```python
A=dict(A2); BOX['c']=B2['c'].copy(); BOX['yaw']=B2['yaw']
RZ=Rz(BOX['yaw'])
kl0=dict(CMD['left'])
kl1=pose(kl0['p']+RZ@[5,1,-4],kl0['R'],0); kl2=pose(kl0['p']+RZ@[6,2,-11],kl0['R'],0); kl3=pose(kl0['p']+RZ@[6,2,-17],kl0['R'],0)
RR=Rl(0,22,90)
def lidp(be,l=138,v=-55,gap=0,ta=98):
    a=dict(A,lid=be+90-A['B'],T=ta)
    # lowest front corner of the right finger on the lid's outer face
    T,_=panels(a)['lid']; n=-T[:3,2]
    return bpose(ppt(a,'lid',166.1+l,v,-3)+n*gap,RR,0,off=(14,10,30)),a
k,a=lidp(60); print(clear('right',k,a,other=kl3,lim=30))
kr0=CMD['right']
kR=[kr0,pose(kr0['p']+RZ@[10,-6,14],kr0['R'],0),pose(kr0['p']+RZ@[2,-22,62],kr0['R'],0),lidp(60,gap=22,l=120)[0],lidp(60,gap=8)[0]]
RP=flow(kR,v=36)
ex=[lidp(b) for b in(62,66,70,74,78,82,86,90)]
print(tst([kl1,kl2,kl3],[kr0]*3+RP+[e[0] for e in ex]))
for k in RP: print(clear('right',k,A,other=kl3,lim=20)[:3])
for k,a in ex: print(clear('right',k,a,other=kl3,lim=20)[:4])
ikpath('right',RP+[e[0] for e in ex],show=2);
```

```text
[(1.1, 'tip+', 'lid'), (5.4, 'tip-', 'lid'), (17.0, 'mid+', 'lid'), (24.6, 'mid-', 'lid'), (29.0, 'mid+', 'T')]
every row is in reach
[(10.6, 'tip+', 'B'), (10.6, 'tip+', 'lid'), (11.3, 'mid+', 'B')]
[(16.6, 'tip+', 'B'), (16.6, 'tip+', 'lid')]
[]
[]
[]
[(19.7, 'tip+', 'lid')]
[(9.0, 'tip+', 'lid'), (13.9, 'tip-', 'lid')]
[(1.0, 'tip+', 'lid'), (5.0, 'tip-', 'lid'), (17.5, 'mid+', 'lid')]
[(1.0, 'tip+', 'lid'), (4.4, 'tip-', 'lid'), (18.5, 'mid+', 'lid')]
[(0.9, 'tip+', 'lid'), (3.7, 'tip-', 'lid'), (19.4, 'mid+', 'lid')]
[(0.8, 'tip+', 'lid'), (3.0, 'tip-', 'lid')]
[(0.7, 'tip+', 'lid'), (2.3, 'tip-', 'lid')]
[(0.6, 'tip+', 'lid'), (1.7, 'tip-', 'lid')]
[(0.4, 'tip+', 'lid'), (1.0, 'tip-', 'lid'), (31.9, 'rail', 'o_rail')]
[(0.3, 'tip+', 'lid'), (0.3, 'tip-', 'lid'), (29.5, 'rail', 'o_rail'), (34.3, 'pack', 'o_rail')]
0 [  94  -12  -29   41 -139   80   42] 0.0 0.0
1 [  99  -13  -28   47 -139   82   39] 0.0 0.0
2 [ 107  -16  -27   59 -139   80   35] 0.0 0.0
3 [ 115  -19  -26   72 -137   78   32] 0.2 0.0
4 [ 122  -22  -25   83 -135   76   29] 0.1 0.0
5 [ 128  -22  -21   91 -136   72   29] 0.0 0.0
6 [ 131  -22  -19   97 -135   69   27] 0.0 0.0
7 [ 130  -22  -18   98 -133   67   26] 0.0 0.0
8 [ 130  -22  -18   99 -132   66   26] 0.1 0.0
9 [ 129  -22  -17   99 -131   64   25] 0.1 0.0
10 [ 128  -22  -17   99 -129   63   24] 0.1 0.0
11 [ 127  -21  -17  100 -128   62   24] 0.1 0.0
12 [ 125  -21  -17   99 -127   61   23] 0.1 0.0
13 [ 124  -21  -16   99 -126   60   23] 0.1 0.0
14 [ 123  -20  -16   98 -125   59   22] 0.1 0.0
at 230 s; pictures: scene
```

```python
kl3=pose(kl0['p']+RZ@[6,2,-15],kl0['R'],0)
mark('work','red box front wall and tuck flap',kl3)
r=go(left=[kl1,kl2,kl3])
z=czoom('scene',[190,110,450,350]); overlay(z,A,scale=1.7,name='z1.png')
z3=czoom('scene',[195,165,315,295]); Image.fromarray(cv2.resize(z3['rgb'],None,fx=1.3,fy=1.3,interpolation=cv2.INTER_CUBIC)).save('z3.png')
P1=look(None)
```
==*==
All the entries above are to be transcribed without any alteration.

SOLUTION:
```python
A=dict(A2); BOX['c']=B2['c'].copy(); BOX['yaw']=B2['yaw']
RZ=Rz(BOX['yaw'])
kl0=dict(CMD['left'])
kl1=pose(kl0['p']+RZ@[5,1,-4],kl0['R'],0); kl2=pose(kl0['p']+RZ@[6,2,-11],kl0['R'],0); kl3=pose(kl0['p']+RZ@[6,2,-17],kl0['R'],0)
RR=Rl(0,22,90)
def lidp(be,l=138,v=-55,gap=0,ta=98):
    a=dict(A,lid=be+90-A['B'],T=ta)
    # lowest front corner of the right finger on the lid's outer face
    T,_=panels(a)['lid']; n=-T[:3,2]
    return bpose(ppt(a,'lid',166.1+l,v,-3)+n*gap,RR,0,off=(14,10,30)),a
k,a=lidp(60); print(clear('right',k,a,other=kl3,lim=30))
kr0=CMD['right']
kR=[kr0,pose(kr0['p']+RZ@[10,-6,14],kr0['R'],0),pose(kr0['p']+RZ@[2,-22,62],kr0['R'],0),lidp(60,gap=22,l=120)[0],lidp(60,gap=8)[0]]
RP=flow(kR,v=36)
ex=[lidp(b) for b in(62,66,70,74,78,82,86,90)]
print(tst([kl1,kl2,kl3],[kr0]*3+RP+[e[0] for e in ex]))
for k in RP: print(clear('right',k,A,other=kl3,lim=20)[:3])
for k,a in ex: print(clear('right',k,a,other=kl3,lim=20)[:4])
ikpath('right',RP+[e[0] for e in ex],show=2);
```

```text
[(1.1, 'tip+', 'lid'), (5.4, 'tip-', 'lid'), (17.0, 'mid+', 'lid'), (24.6, 'mid-', 'lid'), (29.0, 'mid+', 'T')]
every row is in reach
[(10.6, 'tip+', 'B'), (10.6, 'tip+', 'lid'), (11.3, 'mid+', 'B')]
[(16.6, 'tip+', 'B'), (16.6, 'tip+', 'lid')]
[]
[]
[]
[(19.7, 'tip+', 'lid')]
[(9.0, 'tip+', 'lid'), (13.9, 'tip-', 'lid')]
[(1.0, 'tip+', 'lid'), (5.0, 'tip-', 'lid'), (17.5, 'mid+', 'lid')]
[(1.0, 'tip+', 'lid'), (4.4, 'tip-', 'lid'), (18.5, 'mid+', 'lid')]
[(0.9, 'tip+', 'lid'), (3.7, 'tip-', 'lid'), (19.4, 'mid+', 'lid')]
[(0.8, 'tip+', 'lid'), (3.0, 'tip-', 'lid')]
[(0.7, 'tip+', 'lid'), (2.3, 'tip-', 'lid')]
[(0.6, 'tip+', 'lid'), (1.7, 'tip-', 'lid')]
[(0.4, 'tip+', 'lid'), (1.0, 'tip-', 'lid'), (31.9, 'rail', 'o_rail')]
[(0.3, 'tip+', 'lid'), (0.3, 'tip-', 'lid'), (29.5, 'rail', 'o_rail'), (34.3, 'pack', 'o_rail')]
0 [  94  -12  -29   41 -139   80   42] 0.0 0.0
1 [  99  -13  -28   47 -139   82   39] 0.0 0.0
2 [ 107  -16  -27   59 -139   80   35] 0.0 0.0
3 [ 115  -19  -26   72 -137   78   32] 0.2 0.0
4 [ 122  -22  -25   83 -135   76   29] 0.1 0.0
5 [ 128  -22  -21   91 -136   72   29] 0.0 0.0
6 [ 131  -22  -19   97 -135   69   27] 0.0 0.0
7 [ 130  -22  -18   98 -133   67   26] 0.0 0.0
8 [ 130  -22  -18   99 -132   66   26] 0.1 0.0
9 [ 129  -22  -17   99 -131   64   25] 0.1 0.0
10 [ 128  -22  -17   99 -129   63   24] 0.1 0.0
11 [ 127  -21  -17  100 -128   62   24] 0.1 0.0
12 [ 125  -21  -17   99 -127   61   23] 0.1 0.0
13 [ 124  -21  -16   99 -126   60   23] 0.1 0.0
14 [ 123  -20  -16   98 -125   59   22] 0.1 0.0
at 230 s; pictures: scene
```

```python
kl3=pose(kl0['p']+RZ@[6,2,-15],kl0['R'],0)
mark('work','red box front wall and tuck flap',kl3)
r=go(left=[kl1,kl2,kl3])
z=czoom('scene',[190,110,450,350]); overlay(z,A,scale=1.7,name='z1.png')
z3=czoom('scene',[195,165,315,295]); Image.fromarray(cv2.resize(z3['rgb'],None,fx=1.3,fy=1.3,interpolation=cv2.INTER_CUBIC)).save('z3.png')
P1=look(None)
```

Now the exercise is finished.